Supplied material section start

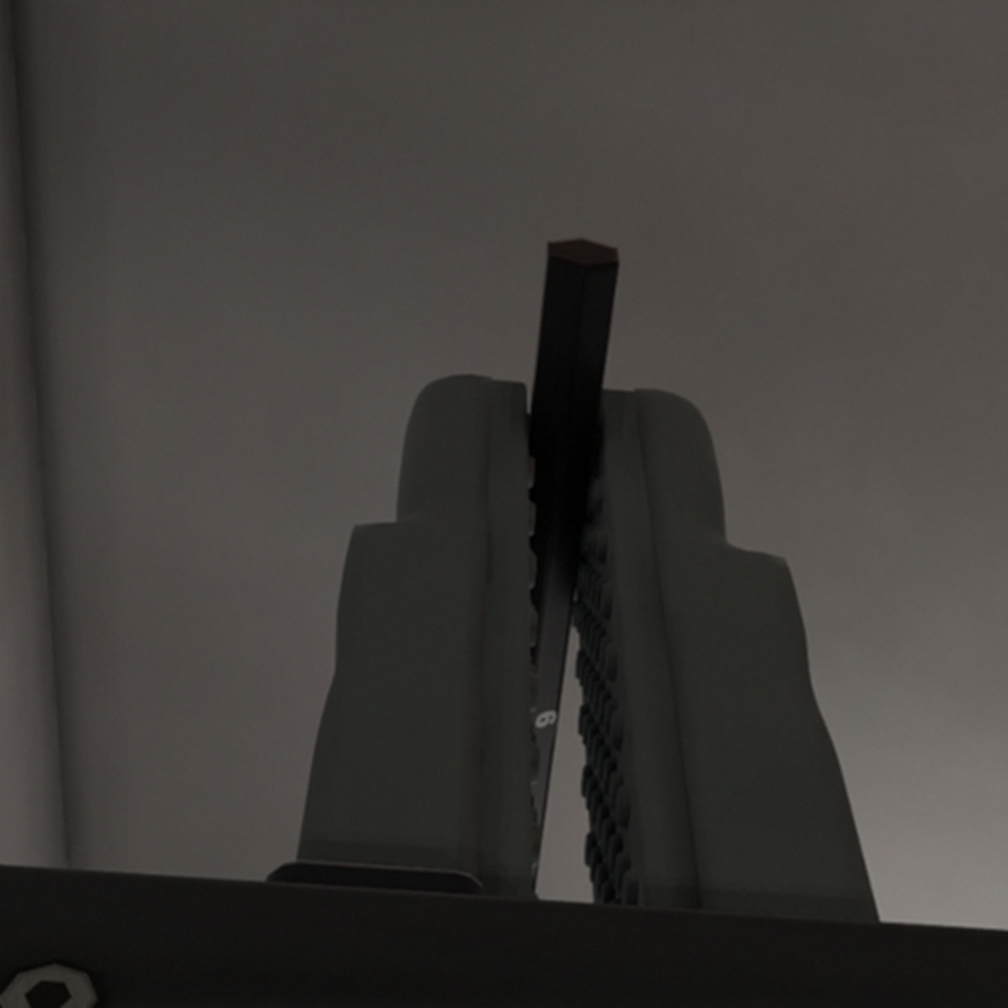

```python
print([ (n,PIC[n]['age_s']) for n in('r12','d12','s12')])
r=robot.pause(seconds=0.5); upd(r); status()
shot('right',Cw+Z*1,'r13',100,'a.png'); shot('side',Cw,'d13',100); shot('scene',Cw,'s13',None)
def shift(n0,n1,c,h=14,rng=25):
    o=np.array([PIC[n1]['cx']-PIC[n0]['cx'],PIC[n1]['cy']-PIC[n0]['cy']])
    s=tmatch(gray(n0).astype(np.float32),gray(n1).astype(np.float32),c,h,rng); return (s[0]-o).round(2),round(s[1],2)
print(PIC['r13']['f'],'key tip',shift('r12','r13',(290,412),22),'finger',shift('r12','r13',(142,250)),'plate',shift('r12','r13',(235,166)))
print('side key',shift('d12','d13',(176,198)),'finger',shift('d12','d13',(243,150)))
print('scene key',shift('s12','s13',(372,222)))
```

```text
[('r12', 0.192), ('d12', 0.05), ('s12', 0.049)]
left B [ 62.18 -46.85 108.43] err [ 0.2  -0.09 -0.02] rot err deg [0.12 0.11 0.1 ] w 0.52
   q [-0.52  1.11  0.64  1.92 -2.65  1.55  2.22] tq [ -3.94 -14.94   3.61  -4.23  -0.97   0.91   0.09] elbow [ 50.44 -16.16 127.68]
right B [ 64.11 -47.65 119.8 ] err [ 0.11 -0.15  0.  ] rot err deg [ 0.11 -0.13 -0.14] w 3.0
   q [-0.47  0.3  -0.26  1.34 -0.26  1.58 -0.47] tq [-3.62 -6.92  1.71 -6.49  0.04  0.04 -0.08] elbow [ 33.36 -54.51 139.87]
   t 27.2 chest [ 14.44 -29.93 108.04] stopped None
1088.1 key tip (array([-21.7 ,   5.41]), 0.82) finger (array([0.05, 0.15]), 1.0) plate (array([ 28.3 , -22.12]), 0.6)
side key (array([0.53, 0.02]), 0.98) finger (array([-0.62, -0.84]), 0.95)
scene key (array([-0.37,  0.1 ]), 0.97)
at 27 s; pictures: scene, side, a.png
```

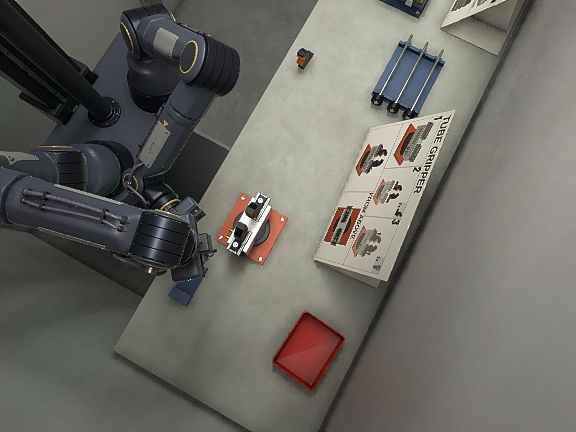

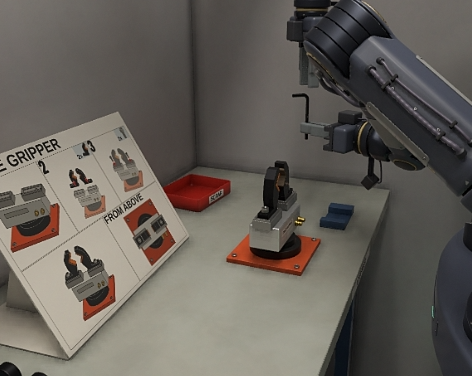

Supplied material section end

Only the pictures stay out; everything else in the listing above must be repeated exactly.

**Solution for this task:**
```python
print([ (n,PIC[n]['age_s']) for n in('r12','d12','s12')])
r=robot.pause(seconds=0.5); upd(r); status()
shot('right',Cw+Z*1,'r13',100,'a.png'); shot('side',Cw,'d13',100); shot('scene',Cw,'s13',None)
def shift(n0,n1,c,h=14,rng=25):
    o=np.array([PIC[n1]['cx']-PIC[n0]['cx'],PIC[n1]['cy']-PIC[n0]['cy']])
    s=tmatch(gray(n0).astype(np.float32),gray(n1).astype(np.float32),c,h,rng); return (s[0]-o).round(2),round(s[1],2)
print(PIC['r13']['f'],'key tip',shift('r12','r13',(290,412),22),'finger',shift('r12','r13',(142,250)),'plate',shift('r12','r13',(235,166)))
print('side key',shift('d12','d13',(176,198)),'finger',shift('d12','d13',(243,150)))
print('scene key',shift('s12','s13',(372,222)))
```

```text
[('r12', 0.192), ('d12', 0.05), ('s12', 0.049)]
left B [ 62.18 -46.85 108.43] err [ 0.2  -0.09 -0.02] rot err deg [0.12 0.11 0.1 ] w 0.52
   q [-0.52  1.11  0.64  1.92 -2.65  1.55  2.22] tq [ -3.94 -14.94   3.61  -4.23  -0.97   0.91   0.09] elbow [ 50.44 -16.16 127.68]
right B [ 64.11 -47.65 119.8 ] err [ 0.11 -0.15  0.  ] rot err deg [ 0.11 -0.13 -0.14] w 3.0
   q [-0.47  0.3  -0.26  1.34 -0.26  1.58 -0.47] tq [-3.62 -6.92  1.71 -6.49  0.04  0.04 -0.08] elbow [ 33.36 -54.51 139.87]
   t 27.2 chest [ 14.44 -29.93 108.04] stopped None
1088.1 key tip (array([-21.7 ,   5.41]), 0.82) finger (array([0.05, 0.15]), 1.0) plate (array([ 28.3 , -22.12]), 0.6)
side key (array([0.53, 0.02]), 0.98) finger (array([-0.62, -0.84]), 0.95)
scene key (array([-0.37,  0.1 ]), 0.97)
at 27 s; pictures: scene, side, a.png
```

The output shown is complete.